The Real Deal is hard out here for a parent! (you like where I was going with that one? lol) You really end up becoming a hustling mama/daddy in order to maintain these days. I read an article this morning in the Washington Post titled "The parenthood trap". It's that serious out here that we are reading articles about how people ALL OVER are running into the tough predicament of trying to maintain having a job and to be able to pay someone to provide quality care for their children while they work. I mean when you really break it down it almost seems like you're literally working just to pay someone so you can work! When I just said it like that it sounds very silly to me. lol But, that's life. You have to work to live and so on.
But, back to the facts....in the article it talks about how many mothers/fathers have decided to pass up working in order to raise their children. Sounds foreign to some, but this is the reality many are faced with when having children. And I know what some of you non-parents are thinking "Why have kids then?" and to you I say Touche', lol. But, no really you choose to have children for your own personal reasons, but I'm sure for many the baseline is you want someone to love and to provide for and no matter how hard it gets, you do it because you were meant to. So if you don't feel that divine reason to, then please don't choose to!
When you think about childcare....these days it's almost like thinking about a mortgage! I remember when I first began a job and I inquired with a daycare that was near my soon-to-be place of employment. I got to the part about the tuition and the nice receptionist began to so happily explain to me that for my daughter's age group at the time (1 year old) would be $1700 per month. This was not including the meal plan and some other fees tagged on! You can probably imagine the look on my face when I heard that price. I mean come on....was my 1 year old getting a full-ride to her choice of a University when she finished preschool??

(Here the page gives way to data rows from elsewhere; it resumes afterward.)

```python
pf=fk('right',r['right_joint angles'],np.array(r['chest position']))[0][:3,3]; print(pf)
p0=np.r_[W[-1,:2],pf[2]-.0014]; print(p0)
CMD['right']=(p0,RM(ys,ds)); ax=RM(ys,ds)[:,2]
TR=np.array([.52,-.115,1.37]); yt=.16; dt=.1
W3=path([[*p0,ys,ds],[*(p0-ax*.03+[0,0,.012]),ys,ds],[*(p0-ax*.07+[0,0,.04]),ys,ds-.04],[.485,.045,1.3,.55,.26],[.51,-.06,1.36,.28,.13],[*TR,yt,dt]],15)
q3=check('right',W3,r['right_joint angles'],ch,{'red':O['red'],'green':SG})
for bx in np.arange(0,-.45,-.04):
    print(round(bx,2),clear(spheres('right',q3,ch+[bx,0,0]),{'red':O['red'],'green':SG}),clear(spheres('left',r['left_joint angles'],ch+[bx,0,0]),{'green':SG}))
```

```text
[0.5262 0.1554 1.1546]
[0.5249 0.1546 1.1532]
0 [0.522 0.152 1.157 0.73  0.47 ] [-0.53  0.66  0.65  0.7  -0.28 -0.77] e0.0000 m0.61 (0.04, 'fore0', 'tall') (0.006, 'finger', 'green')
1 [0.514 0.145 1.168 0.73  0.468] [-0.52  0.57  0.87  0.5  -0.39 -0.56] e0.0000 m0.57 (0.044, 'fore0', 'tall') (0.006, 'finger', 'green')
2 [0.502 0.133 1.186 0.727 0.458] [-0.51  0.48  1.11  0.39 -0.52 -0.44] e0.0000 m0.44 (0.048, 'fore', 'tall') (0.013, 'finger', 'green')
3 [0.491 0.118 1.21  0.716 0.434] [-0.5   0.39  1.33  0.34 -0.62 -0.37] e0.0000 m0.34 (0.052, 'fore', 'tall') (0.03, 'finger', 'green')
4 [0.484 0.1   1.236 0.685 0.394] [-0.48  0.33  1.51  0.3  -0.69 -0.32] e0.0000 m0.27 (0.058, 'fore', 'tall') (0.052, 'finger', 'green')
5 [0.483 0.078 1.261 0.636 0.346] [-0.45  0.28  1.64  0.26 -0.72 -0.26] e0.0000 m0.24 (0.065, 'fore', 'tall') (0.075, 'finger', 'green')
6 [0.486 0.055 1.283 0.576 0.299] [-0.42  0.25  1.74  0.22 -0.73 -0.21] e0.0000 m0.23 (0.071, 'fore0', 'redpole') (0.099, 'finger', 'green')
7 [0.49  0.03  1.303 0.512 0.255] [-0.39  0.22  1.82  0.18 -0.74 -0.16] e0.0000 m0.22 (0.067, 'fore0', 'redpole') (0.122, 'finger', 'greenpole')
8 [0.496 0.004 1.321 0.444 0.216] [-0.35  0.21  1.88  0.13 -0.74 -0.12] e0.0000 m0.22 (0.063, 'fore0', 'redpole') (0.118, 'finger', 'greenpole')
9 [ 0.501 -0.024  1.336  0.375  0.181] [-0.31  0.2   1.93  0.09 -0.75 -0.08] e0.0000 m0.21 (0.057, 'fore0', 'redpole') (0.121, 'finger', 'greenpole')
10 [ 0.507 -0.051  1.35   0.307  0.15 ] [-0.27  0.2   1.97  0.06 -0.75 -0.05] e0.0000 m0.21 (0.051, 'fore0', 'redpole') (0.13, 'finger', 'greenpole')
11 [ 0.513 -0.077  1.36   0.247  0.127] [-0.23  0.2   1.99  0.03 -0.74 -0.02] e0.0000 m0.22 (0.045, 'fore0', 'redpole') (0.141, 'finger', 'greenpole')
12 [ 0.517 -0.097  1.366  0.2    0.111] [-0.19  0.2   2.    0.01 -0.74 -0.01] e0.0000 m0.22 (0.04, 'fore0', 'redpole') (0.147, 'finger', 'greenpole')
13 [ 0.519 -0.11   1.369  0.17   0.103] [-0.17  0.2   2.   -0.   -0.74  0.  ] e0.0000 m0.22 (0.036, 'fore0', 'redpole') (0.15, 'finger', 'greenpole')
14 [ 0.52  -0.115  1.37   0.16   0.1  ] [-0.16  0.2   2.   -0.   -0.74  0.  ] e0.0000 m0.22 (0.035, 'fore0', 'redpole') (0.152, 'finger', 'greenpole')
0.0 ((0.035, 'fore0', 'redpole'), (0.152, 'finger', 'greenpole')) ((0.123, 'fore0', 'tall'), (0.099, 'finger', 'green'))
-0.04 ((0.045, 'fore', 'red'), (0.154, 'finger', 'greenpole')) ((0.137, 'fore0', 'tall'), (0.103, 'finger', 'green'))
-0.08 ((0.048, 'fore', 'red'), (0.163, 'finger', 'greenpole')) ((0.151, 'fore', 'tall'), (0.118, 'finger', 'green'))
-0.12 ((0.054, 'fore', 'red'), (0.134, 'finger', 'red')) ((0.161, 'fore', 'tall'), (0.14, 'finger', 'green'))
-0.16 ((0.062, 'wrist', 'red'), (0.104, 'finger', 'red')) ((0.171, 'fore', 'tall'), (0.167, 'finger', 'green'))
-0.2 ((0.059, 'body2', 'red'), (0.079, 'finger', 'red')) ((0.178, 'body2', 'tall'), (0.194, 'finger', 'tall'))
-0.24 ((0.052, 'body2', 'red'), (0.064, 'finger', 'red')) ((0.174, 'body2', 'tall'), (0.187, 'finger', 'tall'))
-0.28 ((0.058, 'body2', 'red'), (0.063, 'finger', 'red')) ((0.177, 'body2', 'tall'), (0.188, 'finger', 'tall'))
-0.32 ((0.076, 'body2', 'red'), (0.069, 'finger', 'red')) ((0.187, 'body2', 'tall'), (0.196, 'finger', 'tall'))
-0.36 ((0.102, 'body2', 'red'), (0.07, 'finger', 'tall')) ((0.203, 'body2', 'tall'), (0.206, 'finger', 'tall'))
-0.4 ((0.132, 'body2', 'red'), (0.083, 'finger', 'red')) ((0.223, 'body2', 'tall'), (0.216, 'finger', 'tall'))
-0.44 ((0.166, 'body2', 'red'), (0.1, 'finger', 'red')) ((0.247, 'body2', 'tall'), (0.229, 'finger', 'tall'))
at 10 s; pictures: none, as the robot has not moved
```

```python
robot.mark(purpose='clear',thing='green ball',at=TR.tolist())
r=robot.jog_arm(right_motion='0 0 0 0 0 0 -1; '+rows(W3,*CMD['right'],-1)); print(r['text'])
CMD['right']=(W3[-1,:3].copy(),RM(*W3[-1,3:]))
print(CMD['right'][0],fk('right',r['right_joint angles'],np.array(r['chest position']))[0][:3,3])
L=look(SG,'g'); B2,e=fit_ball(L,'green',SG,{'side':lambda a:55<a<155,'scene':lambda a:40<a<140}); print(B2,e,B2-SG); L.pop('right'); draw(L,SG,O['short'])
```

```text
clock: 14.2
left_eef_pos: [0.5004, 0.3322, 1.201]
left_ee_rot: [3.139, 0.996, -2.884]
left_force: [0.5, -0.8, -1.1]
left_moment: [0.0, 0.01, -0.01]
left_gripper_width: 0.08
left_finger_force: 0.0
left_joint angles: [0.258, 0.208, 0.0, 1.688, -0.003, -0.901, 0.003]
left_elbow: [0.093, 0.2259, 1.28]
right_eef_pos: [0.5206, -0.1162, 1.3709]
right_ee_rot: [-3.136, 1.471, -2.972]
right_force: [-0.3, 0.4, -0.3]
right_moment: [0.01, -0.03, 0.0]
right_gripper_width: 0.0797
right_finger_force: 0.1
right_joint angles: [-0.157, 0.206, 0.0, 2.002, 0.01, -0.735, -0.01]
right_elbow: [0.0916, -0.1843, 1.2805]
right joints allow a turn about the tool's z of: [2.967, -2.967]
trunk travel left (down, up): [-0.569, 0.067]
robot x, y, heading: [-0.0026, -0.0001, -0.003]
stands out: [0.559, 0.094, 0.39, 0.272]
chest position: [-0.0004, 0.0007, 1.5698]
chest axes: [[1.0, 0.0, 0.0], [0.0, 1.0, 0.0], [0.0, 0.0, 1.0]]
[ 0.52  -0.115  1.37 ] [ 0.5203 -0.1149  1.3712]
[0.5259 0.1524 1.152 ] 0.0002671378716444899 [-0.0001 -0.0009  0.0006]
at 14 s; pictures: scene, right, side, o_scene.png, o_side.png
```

There are lot of people paying these type of prices. And yes, childcare CAN be that expensive. In the article it shared results from a Census Bureau survey that the annual cost for infant care in Louisiana is about $5,600 and in Washington, DC it's about $22,000. A big difference right?! I guess metropolitan areas are lot steeper when it comes to the cost of living.
I know for me there was a time when I thought I'd be one of those stay-at-home moms or at least a working-from-home mom! Especially when I had a 9 year old, 6 month old and 1 more on the way. There was no way I could imagine paying before/aftercare costs for my school-aged child and infant childcare prices for 2 babies! Lawd, help me! I mean, I literally almost died when I did the calculations. So it was a "real life" debate for us to consider what's the best way to go. Unfortunately, we lost our littlest one at 5 months pregnant. After, that happened, we still talked it out to figure out what would be best for our family overall and things worked out the way they were meant.
So the dilemma here for us all is what can you do? Should one of you quit and stay home to care for the kids and help save on the childcare costs? Should you find inexpensive, less quality care? Or should you continue in the struggle with all other working parents out here and make the best out of it?